One hundred seventy-one Marathon sixth- and eighth-grade students had an opportunity to explore an often under-addressed topic in American history when they studied the Civil War era in their social studies class this spring. Jan Dorl and Jeanette Maresma, sixth- and eighth-grade social studies teachers, respectively, took the opportunity to guide their students through the complicated topics related to slavery and freedom as part of a U.S. history research project.

The curriculum involved multiple formats to engage students and accommodate different interests, age groups, and learning styles. After initial classroom instruction and background information, the students watched films geared toward their grade level to gain an up-close look at the lives and experiences of the enslaved persons. Eighth graders watched the educational version of the film “12 Years a Slave” based on the life of Solomon Northrup, a free black man who was kidnapped into slavery. Sixth graders viewed “Race to Freedom,” a story of the perils of escape and the role of the Underground Railroad as a path to freedom. The final project involved student groups working together on research and reporting combined with instruction in graphic design and software to produce chapters for a student-created booklet related to the unit.

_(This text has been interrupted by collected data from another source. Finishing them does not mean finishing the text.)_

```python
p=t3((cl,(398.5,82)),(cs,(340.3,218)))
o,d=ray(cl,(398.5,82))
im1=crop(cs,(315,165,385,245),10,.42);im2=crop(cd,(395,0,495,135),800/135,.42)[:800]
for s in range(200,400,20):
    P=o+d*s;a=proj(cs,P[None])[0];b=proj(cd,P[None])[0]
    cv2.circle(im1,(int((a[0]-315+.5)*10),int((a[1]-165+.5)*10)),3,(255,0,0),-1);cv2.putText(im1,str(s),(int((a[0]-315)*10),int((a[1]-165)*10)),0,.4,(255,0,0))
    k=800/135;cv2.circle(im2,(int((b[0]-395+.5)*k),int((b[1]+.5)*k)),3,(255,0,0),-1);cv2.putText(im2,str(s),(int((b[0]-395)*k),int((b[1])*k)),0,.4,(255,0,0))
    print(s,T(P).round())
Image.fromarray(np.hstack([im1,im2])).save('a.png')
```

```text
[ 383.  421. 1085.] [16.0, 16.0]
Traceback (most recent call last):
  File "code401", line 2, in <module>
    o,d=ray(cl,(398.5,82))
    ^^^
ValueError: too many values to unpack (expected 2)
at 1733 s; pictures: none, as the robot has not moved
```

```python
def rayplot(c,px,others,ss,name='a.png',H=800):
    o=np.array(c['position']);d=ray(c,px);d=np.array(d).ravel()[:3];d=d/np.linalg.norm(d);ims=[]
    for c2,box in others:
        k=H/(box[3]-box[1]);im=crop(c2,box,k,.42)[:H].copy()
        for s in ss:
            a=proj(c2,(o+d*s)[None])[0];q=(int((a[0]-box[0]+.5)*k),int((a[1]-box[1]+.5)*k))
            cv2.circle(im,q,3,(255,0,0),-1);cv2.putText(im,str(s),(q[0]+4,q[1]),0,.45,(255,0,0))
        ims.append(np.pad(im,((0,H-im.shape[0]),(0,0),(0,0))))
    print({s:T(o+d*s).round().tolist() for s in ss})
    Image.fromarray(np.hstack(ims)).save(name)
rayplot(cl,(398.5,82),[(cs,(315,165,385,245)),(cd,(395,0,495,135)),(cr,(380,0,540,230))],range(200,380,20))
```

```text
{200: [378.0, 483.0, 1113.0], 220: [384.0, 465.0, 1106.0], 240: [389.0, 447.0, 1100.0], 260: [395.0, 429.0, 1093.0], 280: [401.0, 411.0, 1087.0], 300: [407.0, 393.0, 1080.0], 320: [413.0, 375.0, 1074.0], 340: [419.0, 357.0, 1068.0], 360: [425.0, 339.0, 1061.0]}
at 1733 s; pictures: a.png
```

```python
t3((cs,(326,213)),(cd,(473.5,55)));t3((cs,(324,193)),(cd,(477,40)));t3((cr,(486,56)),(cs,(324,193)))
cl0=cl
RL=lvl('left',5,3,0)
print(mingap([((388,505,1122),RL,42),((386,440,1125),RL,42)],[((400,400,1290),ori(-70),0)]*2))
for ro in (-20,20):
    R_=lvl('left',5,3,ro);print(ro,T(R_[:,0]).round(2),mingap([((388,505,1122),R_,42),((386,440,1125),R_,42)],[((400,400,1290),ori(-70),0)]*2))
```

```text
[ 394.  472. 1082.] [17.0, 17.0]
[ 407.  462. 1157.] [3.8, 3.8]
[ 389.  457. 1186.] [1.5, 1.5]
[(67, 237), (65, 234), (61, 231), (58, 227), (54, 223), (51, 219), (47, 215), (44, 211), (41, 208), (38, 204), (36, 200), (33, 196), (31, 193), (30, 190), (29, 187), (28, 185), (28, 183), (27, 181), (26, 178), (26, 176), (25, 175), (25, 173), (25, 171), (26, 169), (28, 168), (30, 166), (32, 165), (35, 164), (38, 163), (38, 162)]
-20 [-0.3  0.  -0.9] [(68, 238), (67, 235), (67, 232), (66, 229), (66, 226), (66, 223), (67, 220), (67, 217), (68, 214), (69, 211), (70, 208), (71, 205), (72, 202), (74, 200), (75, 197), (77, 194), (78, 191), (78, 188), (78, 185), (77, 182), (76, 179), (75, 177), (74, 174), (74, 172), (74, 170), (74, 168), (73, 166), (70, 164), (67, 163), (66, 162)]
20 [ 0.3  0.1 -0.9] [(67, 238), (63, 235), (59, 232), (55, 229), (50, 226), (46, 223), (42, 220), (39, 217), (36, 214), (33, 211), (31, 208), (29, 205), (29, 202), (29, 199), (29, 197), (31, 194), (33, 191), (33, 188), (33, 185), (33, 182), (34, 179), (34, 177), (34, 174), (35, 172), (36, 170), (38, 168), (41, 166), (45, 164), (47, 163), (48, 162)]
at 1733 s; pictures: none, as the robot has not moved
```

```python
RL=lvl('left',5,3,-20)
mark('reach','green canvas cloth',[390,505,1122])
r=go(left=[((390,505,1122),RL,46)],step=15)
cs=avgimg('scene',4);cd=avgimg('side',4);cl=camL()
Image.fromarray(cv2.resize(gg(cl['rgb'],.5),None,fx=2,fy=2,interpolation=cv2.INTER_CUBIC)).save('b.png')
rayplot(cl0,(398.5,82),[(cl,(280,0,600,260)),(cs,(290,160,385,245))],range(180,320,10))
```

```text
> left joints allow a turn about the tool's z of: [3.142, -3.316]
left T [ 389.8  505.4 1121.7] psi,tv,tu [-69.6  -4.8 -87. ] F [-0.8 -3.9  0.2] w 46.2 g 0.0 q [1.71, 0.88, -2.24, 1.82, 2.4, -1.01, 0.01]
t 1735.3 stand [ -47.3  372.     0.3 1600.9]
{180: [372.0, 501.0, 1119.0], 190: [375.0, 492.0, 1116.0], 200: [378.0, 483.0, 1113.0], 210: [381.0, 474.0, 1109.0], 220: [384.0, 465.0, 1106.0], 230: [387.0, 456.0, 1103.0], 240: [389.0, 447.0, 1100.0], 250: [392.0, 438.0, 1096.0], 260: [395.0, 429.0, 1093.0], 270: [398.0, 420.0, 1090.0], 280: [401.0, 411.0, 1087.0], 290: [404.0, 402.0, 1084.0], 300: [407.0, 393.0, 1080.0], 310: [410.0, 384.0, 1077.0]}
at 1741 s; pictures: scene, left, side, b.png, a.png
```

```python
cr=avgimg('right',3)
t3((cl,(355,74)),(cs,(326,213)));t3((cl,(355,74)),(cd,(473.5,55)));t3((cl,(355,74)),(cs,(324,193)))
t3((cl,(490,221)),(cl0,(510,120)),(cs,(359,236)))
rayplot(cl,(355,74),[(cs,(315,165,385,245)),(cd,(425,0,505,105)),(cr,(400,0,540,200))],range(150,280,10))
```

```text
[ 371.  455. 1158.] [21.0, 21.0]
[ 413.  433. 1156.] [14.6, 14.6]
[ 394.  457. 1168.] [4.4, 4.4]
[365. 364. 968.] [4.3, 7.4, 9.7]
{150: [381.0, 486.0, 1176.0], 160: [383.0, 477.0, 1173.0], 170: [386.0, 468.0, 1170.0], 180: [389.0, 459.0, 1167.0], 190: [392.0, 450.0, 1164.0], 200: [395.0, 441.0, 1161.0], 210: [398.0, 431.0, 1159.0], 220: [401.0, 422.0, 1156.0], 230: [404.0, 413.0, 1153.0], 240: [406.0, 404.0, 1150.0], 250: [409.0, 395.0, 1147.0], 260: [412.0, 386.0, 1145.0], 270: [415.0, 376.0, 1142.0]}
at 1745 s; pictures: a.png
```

Supplementary enrichment opportunities brought elements of realism to the students. Rev. Larry White, minister at Marathon’s St. Paul AME Church, spoke of his experiences as a youth under Jim Crow laws in South Carolina and also advised the student audience on how to deal with hurtful comments and other questions that arose after the films. Civil War artifact collector Pat Baragwanath treated the students to a display of Civil War swords and an original of “The Union is Dissolved” broadside, the first Confederate publication as it went to press 15 minutes after the secession ordinance was passed in South Carolina, the first state to secede. The capstone activity was a live, on-stage presentation of “Civil War Plays,” three monologues based on writings of persons who were affected by the Civil War, brought to Marathon Middle School students by Fringe Theater Key West. Marathon High graduate Javier Reyes (and Keys Weekly art director) was chosen as the graphic designer to provide instruction to the students through the Council’s Artists in Schools grant program.

Graphic artist Javier Reyes, left, shows sixth graders Alex Lewis and Alejandro Nodarse how to work on page design as part of their project for the Slavery and Freedom unit in U.S. history class. KATHY LANCASTER/Contributed

“Individual students mentioned particular aspects of the unit that they enjoyed and also indicated an understanding of social consciousness about this tragic part of American history,” Maresma said. “They know that even though most Americans did not own slaves, slavery was the primary experience of millions of Americans. The students learned about the human side of slavery, that it’s a reality that can be talked about, and how to address issues with respect for each other.”

One eighth grader summarized his experience well when he wrote, “(The booklet project) was a lot of fun and we all learned a little something about our past.”